We can extend our styles by creating functions that will grab the correct color for a Button based on props.

const getButtonColor = props => { const { colors } = props.$theme; let color = colors.PRIMARY; if (props.$primary) color = colors.PRIMARY; if (props.$secondary) color = colors.SECONDARY; return color; };

Integrating the functions like so.

const Button = styled('button', props => { const color = getButtonColor(props) const styles = getButtonStyles(color) return { ...styles, ':after': { ...styles, ...otherStyles }, ':hover:after': { ...hoverStyles } } })

Will give us themed buttons!

Special props

Styletron also exposes two special props you can use on your components. $as will render the underlying component as a different HTML element.

<Button $as='a' href='https://styletron.org' target='_blank' rel='noreferrer noopener' > Check out Styletron! </Button>

It’s common to see developers want to render an anchor that looks like a button. We could create a Styletron anchor using our Button component.
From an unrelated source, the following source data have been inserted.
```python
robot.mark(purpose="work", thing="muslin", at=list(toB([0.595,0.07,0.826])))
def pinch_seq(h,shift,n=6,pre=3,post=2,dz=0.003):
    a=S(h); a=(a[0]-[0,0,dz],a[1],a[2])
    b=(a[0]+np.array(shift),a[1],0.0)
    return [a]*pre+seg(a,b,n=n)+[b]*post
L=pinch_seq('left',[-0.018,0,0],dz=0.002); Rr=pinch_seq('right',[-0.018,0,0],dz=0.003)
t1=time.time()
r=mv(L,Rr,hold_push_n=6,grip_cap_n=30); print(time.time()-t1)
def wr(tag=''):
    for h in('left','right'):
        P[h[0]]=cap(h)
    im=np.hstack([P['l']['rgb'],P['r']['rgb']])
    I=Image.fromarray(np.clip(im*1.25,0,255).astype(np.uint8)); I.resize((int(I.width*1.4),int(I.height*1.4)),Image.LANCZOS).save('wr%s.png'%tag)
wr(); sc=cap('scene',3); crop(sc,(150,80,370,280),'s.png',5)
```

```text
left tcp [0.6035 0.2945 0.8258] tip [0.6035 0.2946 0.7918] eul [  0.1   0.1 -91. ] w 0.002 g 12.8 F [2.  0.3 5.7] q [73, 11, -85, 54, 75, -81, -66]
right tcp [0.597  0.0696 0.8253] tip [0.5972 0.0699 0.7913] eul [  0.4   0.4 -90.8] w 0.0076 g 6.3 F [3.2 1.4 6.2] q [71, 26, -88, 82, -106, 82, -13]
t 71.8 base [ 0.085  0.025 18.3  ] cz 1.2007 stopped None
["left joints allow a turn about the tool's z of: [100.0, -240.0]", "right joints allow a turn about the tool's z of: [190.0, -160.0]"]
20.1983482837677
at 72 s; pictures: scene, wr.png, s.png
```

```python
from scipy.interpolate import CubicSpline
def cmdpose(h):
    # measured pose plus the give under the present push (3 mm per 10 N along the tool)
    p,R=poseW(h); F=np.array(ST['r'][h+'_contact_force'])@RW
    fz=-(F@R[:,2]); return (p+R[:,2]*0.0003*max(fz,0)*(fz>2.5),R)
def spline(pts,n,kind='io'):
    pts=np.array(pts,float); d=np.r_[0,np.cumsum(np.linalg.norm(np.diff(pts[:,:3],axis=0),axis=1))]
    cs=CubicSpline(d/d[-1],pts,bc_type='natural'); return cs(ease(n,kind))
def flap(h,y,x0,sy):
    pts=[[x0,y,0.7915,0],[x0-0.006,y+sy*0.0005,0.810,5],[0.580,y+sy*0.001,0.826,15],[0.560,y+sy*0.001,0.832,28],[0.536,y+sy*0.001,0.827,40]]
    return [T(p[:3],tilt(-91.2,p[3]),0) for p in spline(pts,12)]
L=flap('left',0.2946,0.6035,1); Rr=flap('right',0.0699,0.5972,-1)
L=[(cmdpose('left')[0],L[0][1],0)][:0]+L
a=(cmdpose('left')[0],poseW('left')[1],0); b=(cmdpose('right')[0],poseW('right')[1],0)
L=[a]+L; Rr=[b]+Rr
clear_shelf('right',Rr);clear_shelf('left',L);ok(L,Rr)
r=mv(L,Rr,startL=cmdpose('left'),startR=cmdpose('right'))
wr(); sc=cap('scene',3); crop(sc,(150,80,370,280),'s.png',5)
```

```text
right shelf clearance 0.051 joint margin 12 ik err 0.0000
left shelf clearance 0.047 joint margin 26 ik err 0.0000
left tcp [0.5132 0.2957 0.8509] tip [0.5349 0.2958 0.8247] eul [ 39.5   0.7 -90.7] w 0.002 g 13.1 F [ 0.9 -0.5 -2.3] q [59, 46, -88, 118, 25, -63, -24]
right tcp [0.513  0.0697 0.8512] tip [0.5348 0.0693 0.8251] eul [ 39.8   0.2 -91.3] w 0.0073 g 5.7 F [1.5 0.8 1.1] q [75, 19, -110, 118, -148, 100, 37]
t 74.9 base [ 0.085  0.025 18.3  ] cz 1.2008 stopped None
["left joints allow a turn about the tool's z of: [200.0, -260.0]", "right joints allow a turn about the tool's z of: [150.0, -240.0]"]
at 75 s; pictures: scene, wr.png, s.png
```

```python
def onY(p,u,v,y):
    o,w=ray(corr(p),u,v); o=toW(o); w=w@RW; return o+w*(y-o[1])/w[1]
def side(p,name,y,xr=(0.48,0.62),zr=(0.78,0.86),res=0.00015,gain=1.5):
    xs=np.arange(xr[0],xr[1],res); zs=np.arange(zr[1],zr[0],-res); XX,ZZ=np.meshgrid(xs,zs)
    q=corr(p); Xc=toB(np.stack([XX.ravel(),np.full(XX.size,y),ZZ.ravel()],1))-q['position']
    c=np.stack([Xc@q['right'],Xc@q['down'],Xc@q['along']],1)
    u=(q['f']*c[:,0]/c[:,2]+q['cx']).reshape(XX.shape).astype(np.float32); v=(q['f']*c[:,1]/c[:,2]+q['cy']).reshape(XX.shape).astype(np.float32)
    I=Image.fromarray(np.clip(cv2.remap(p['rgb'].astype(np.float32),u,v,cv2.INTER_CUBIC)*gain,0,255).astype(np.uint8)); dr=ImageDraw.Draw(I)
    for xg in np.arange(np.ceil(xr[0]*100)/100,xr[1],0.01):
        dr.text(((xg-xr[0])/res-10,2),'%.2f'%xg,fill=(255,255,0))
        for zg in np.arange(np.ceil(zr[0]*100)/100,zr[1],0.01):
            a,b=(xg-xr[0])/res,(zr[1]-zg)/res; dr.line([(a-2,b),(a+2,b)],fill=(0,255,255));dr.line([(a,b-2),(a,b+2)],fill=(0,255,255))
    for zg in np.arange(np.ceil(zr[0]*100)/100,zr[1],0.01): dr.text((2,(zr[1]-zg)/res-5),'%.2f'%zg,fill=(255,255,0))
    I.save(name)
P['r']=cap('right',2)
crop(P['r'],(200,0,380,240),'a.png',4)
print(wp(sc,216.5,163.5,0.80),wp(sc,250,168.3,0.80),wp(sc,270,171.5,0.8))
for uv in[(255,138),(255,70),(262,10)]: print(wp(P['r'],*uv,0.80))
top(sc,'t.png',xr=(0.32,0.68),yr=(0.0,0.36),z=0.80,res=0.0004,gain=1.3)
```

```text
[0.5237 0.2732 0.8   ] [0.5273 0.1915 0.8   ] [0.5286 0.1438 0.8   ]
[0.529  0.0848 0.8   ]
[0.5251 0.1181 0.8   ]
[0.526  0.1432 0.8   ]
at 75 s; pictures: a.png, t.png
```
The other prop is $ref. This works the same as the ref you will be familiar with. All you need do, is replace instances of ref with $ref where you are using a Styletron component.

Pitfalls and Drawbacks

Although there are some, none of these should deter you from using Styletron. There’s no way to select descendants or use combinators such as >, ~, + etc. This is not a draw back though. Component design should mitigate this.

There’s no value fallback for properties.

Don’t mix shorthand and longhand properties. You can use both but don’t combine them. There’s no guarantee what will take precedence.

// DON'T DO THIS border: '4px solid blue', borderWidth: '10px' // DO EITHER THIS border: '10px solid blue' // OR THIS borderColor: 'blue', borderStyle: 'solid', borderWidth: '10px'

It’s also worth noting that any media queries will reorder in a mobile first fashion.

// THIS screen and (min-width: 1200px) screen and (min-width: 768px) // BECOMES THIS screen and (min-width: 768px) screen and (min-width: 1200px)

Last. It’s hard to debug components built with Styletron. This is true whenever we use atomic CSS though. There’s a workflow impact due to the fact we can’t see an amalgamation of styles for a component. There are dev tools in the works to help with this though.

Conclusion

Styletron is a great CSS in JS solution that should feel familiar if you’ve tried other CSS in JS offerings. You get the benefit of atomic CSS without the learning curve or politics. The speed gain and file size savings are significant.